Vanessa's small body arcs off the table. The monitor continues its flat, merciless tone.

"Still no pulse. Charging to 300. Clear!"

The paddles hit her chest again. The monitor's merciless tone continues unbroken.

Blood pounds in my ears. Every heartbeat that isn't hers feels like theft. A shadow falls across her face as Xander steps between us, his massive frame blocking my view.

"Frost, you need to give them room to work—"

Something inside me explodes.

I spin and drive my fist into his face. Blood erupts from his nose as my knuckles connect. He staggers backward, shock replacing his usual confidence.

"What the hell—"

He's trying to separate me from her. Fatal error.

"Brother, they need space!" Xander grabs my shoulders, trying to pull me toward the door. "Let them work!"

"GET OFF ME!" I break his hold and tackle him, driving him backward out of the medical bay and into the adjacent equipment area. We crash through the doorway as my fists connect with his ribs, his jaw, anywhere I can reach.

The hallway erupts in chaos as we slam into a bank of monitoring equipment mounted on the wall. Sparks fly as screens shatter, the smell of burning electronics filling the air.
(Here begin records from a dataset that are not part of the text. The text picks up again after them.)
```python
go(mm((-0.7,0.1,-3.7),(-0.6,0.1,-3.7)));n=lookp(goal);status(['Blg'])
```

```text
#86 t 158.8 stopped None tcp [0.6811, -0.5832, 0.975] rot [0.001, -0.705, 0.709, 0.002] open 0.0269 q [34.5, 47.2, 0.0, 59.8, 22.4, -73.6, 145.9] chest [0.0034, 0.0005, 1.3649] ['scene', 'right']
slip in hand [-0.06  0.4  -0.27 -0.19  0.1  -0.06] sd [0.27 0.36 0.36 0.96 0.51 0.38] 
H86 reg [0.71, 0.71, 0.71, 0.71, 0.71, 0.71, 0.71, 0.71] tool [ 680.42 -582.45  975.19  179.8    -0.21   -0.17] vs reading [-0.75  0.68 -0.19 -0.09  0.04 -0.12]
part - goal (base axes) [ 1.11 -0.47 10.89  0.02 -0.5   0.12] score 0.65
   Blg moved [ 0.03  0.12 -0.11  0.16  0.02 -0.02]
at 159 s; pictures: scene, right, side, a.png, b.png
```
Xander tries to restrain me again, but fury transforms me into a different creature, one that measures angles of devastation rather than accurate bullets.

"BACK OFF!" The words come from some primitive part of my brain where logic doesn't exist. "DON'T FUCKING TOUCH ME!"

Jax moves in from the medical bay entrance. "Asher, you need to—"

I catch him with a vicious elbow to the chest. He doubles over, gasping, before I grab him and hurl him into a steel cart loaded with medical supplies.